Stem cell research is another of the hospital’s focus areas. MGH scientists have shown that there are medications that have been used for other purposes that can have a significant impact on the environment in which stem cells operate. Slavin says that one of the most significant results of stem cell research may turn out to be the discovery of how to use medications that are available today for purposes that we would not have previously considered.

“For example, stem cells live mostly in bone marrow and are very susceptible to the amount of bone that surrounds them. It turns out that if you treat patients with Vitamin D, people’s stem cells are healthier and after bone marrow transplantation, they bounce back more quickly. This was a totally unexpected finding.”

 Building for the Third Century

In 2011, as part of the celebrations around its 200th birthday, MGH will open a new facility: the Building for the Third Century of MGH. The new building will add 150 private inpatient rooms to the hospital, along with 25 operating rooms, and will significantly expand the hospital’s emergency department.

These facilities will help to address the challenges the hospital faces on a day-to-day basis caused by an insufficient number of inpatient beds and operating rooms, and the lack of a large enough emergency room to handle the amount of patients it now sees.

 

Revolutionary medicine

Slavin is positive about the direction in which healthcare is moving. “We’re in the early stages of a revolution in medicine, which has been generated by the gradual unlocking of our understanding of the human genome and our ability to analyze genetics in a much more powerful way than ever before.

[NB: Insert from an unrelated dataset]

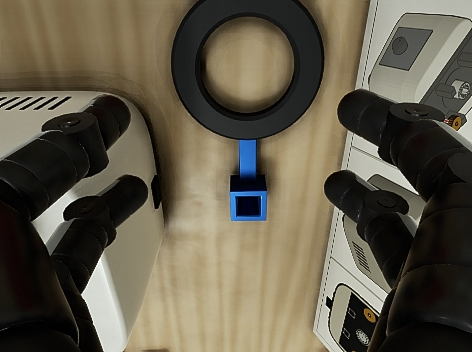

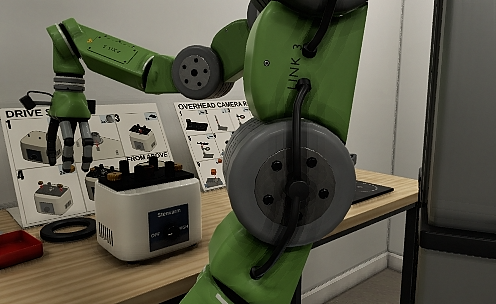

Medicine 10 years from now is going to be more different from medicine now than the medicine now is from medicine 10 years ago. We’re at the early stages of a transformation in the way medicine is practiced that will be driven by genetics and stem cells and minimally invasive diagnostics.

“In addition to that, there’s no question that by using information technology, we can empower people to learn more and do more about their healthcare at home than ever before. There are all of these astounding things going on in every different direction that have huge implications for the medicine we’ll be practicing in the future.”

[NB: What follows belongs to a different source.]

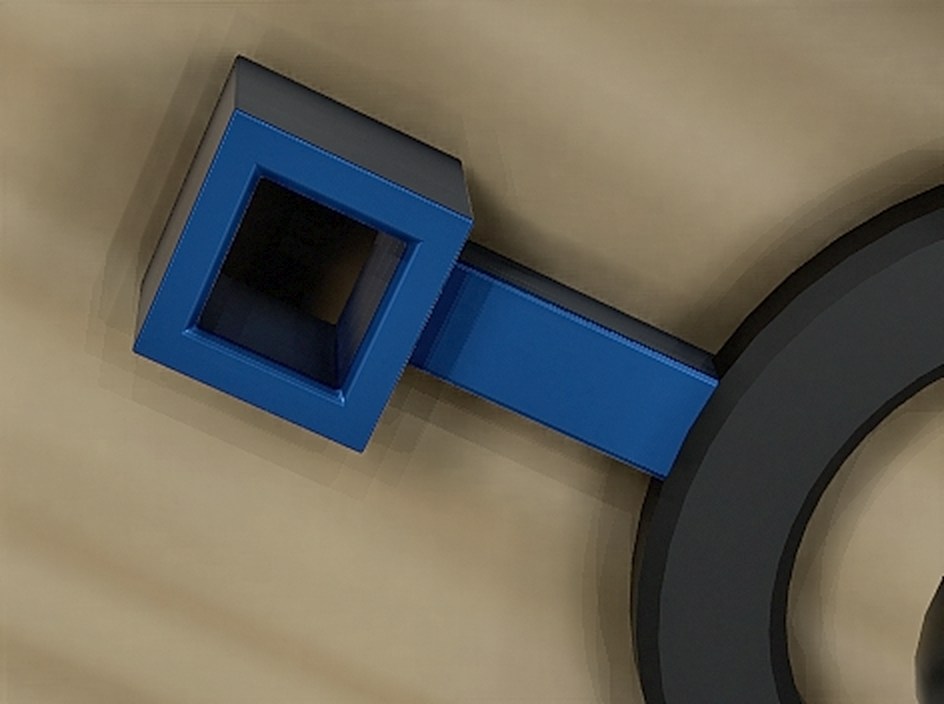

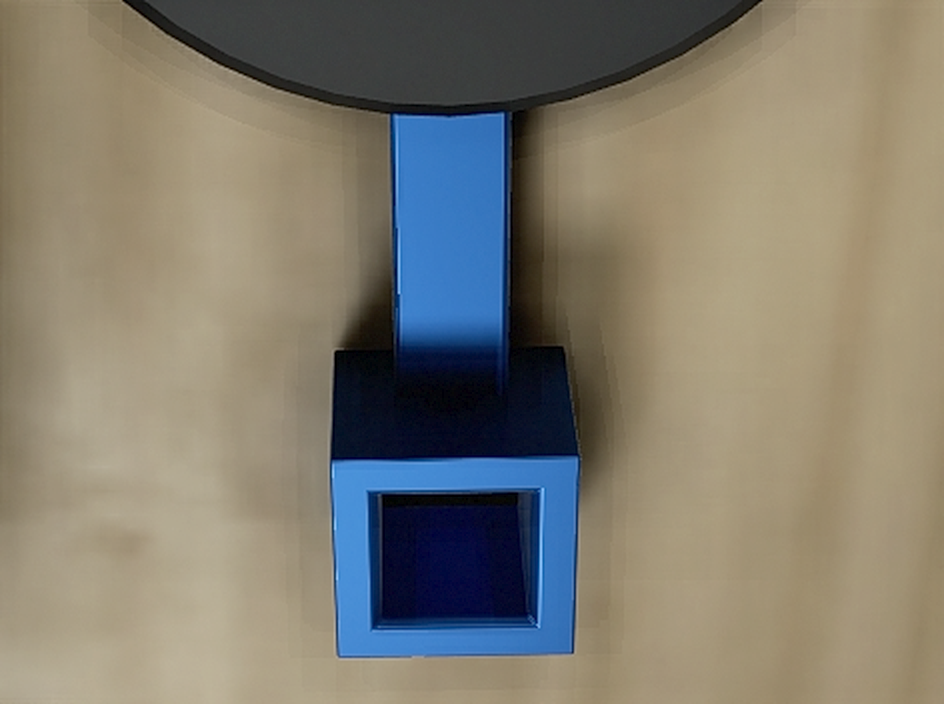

Dr. Peter L. Slavin is President of Massachusetts General Hospital. A native of Malden, Mass., Slavin has spent most of his career at MGH. Since 1999, he has led the hospital’s 1700-member physician organization, which provides a wide range of administrative and contracting services for doctors associated with MGH. He also previously served as SVP and Chief Medical Officer at MGH, and as President of the Barnes-Jewish Hopsital in St. Louis, Mo.